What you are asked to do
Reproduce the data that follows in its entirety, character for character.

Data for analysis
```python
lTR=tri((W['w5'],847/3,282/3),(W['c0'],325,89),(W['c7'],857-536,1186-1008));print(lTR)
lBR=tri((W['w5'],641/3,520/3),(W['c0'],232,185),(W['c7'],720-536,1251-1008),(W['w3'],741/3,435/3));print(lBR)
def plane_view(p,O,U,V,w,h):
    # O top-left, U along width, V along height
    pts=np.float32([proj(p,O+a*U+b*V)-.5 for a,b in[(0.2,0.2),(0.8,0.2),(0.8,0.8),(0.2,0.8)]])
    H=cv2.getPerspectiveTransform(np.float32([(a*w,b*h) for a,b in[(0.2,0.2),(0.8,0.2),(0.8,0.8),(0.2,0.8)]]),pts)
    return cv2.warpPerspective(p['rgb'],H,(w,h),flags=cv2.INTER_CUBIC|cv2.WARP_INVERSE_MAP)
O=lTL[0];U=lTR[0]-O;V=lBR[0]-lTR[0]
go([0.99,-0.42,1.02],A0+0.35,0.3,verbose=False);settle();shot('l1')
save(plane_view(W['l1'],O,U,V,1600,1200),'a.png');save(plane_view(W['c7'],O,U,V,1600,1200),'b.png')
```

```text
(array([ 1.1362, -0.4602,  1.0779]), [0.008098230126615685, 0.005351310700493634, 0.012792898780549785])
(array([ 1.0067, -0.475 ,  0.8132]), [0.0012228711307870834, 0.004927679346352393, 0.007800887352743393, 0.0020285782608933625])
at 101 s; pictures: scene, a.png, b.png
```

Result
```python
lTR=tri((W['w5'],847/3,282/3),(W['c0'],325,89),(W['c7'],857-536,1186-1008));print(lTR)
lBR=tri((W['w5'],641/3,520/3),(W['c0'],232,185),(W['c7'],720-536,1251-1008),(W['w3'],741/3,435/3));print(lBR)
def plane_view(p,O,U,V,w,h):
    # O top-left, U along width, V along height
    pts=np.float32([proj(p,O+a*U+b*V)-.5 for a,b in[(0.2,0.2),(0.8,0.2),(0.8,0.8),(0.2,0.8)]])
    H=cv2.getPerspectiveTransform(np.float32([(a*w,b*h) for a,b in[(0.2,0.2),(0.8,0.2),(0.8,0.8),(0.2,0.8)]]),pts)
    return cv2.warpPerspective(p['rgb'],H,(w,h),flags=cv2.INTER_CUBIC|cv2.WARP_INVERSE_MAP)
O=lTL[0];U=lTR[0]-O;V=lBR[0]-lTR[0]
go([0.99,-0.42,1.02],A0+0.35,0.3,verbose=False);settle();shot('l1')
save(plane_view(W['l1'],O,U,V,1600,1200),'a.png');save(plane_view(W['c7'],O,U,V,1600,1200),'b.png')
```

```text
(array([ 1.1362, -0.4602,  1.0779]), [0.008098230126615685, 0.005351310700493634, 0.012792898780549785])
(array([ 1.0067, -0.475 ,  0.8132]), [0.0012228711307870834, 0.004927679346352393, 0.007800887352743393, 0.0020285782608933625])
at 101 s; pictures: scene, a.png, b.png
```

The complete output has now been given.